1.2 Credentia NNAAP Format

Key Takeaways

  • Maryland uses the NNAAP format (administered by Credentia, and since October 2024 also by Headmaster/D&SDT) with a knowledge exam and a separate skills evaluation; both parts must be passed.
  • The written knowledge exam has 70 multiple-choice questions with a 2-hour limit; the oral option has 60 multiple-choice questions plus 10 reading-comprehension questions.
  • The skills evaluation requires performing 5 randomly selected skills (drawn from a standard NNAAP bank of about 23) within 30 minutes before a Nurse Evaluator.
  • Hand hygiene and indirect-care steps (privacy, call signal in reach, safe final position) are critical elements; missing a critical step fails that skill, and all 5 must be satisfactory.
  • Credentia posts score reports in CNA365; a failed skills report lists which of the 5 skills were unsatisfactory and the missed or incorrect steps for remediation.
Last updated: June 2026

The Two-Part NNAAP Exam

Maryland delivers the National Nurse Aide Assessment Program (NNAAP) through Credentia (via its CNA365 platform); since October 2024 MBON has also approved Headmaster / D&S Diversified Technologies as a second testing vendor to add capacity during the 2026 redesignation, so confirm which vendor your training program uses before you register. Either way the exam checks whether a candidate has the knowledge, skills, and judgment for safe entry-level nursing-home (CNA-I / GNA) work. The structure is fixed: one knowledge exam plus one skills evaluation, and you must pass both to be listed on the registry.

Passing only one part does nothing for employment.

The knowledge exam is taken as a written test, or as an oral test if you request that option on your application. The skills evaluation is separate and is performed in front of a trained Nurse Evaluator. Split your study time accordingly: concepts you answer on screen, and procedures you can perform out loud, in correct order, with resident safety built into every step.

Maryland NNAAP Format (verified against the 2024 Credentia handbook)

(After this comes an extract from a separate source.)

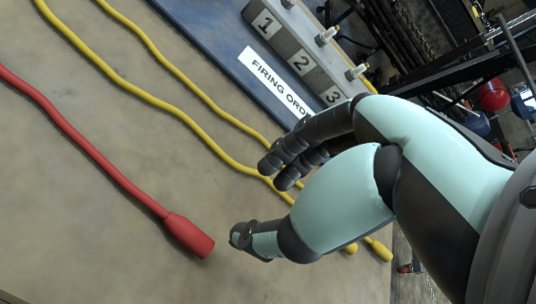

PartOfficial formatCandidate focus
Written knowledge exam70 multiple-choice questions, in EnglishConcepts, safety, rights, reporting, care routines
Time (written)2 hoursRoughly 1.7 minutes/question — plenty of time; do not rush
Oral knowledge option60 multiple-choice items plus 10 reading-comprehension itemsSame content, audio delivery when requested at application
Skills evaluation5 randomly selected skills (from a standard bank of ~23)Safe performance, critical steps, communication, privacy
Time (skills)30 minutes for all 5 skillsSmooth sequence without skipping safety steps
ResultsPosted in CNA365Pass/fail by part plus listed deficiencies

What the Knowledge Exam Tests

The NNAAP content outline groups items around four domains: physical care skills, psychosocial care skills, the role of the nurse aide, and basic restorative services. The largest weight sits in physical care and the nurse-aide role. Maryland practice materials emphasize the same pattern — basic nursing skills, personal care (bathing, grooming, toileting), resident rights, documentation, infection control, body mechanics, communication, restorative care, and Maryland-specific scope rules. Treat this credential chapter as scope knowledge, not just paperwork: the exam still tests whether you can recognize safe care.

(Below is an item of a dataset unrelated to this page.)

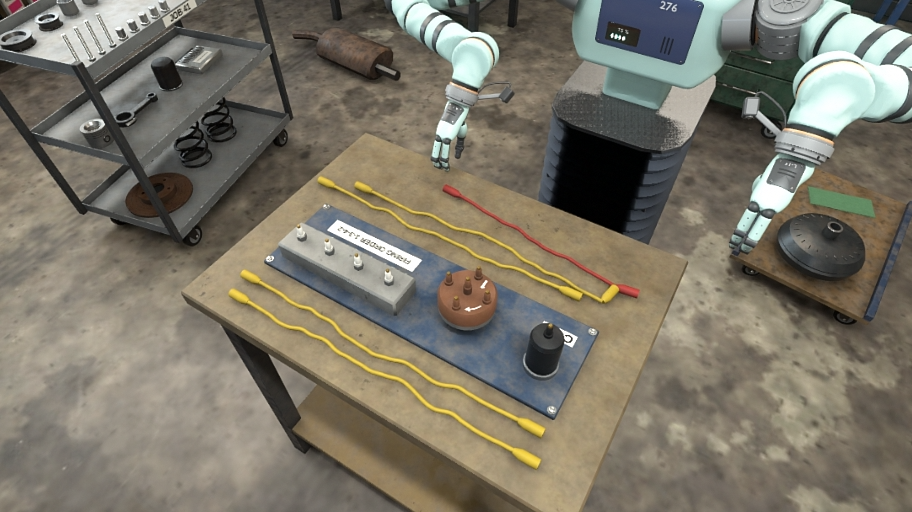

A reliable answering habit: ask who owns the decision. A CNA/GNA observes, reports, documents facts, and performs delegated basic care. The nurse assesses, changes the care plan, and responds to abnormal findings. That boundary drives the right answer in scenarios about resident refusal, falls, abnormal vital signs, skin changes, intake and output, and ethics. If an option has the aide diagnosing, medicating (outside the CMA path), or altering the plan of care, it is almost always wrong.

What the Skills Evaluation Rewards

The skills test is a performance exam, not a recitation. You are proving you can do the procedure in a resident-safe sequence. The same anchors appear in nearly every skill:

  • Hand hygiene at the start and after glove removal — the most commonly tested critical element.
  • Explain the procedure and identify the resident.
  • Provide privacy (close the door/curtain).
  • Protect against falls and contamination throughout.
  • Keep the call signal within reach and leave the bed in a low, safe position at the end.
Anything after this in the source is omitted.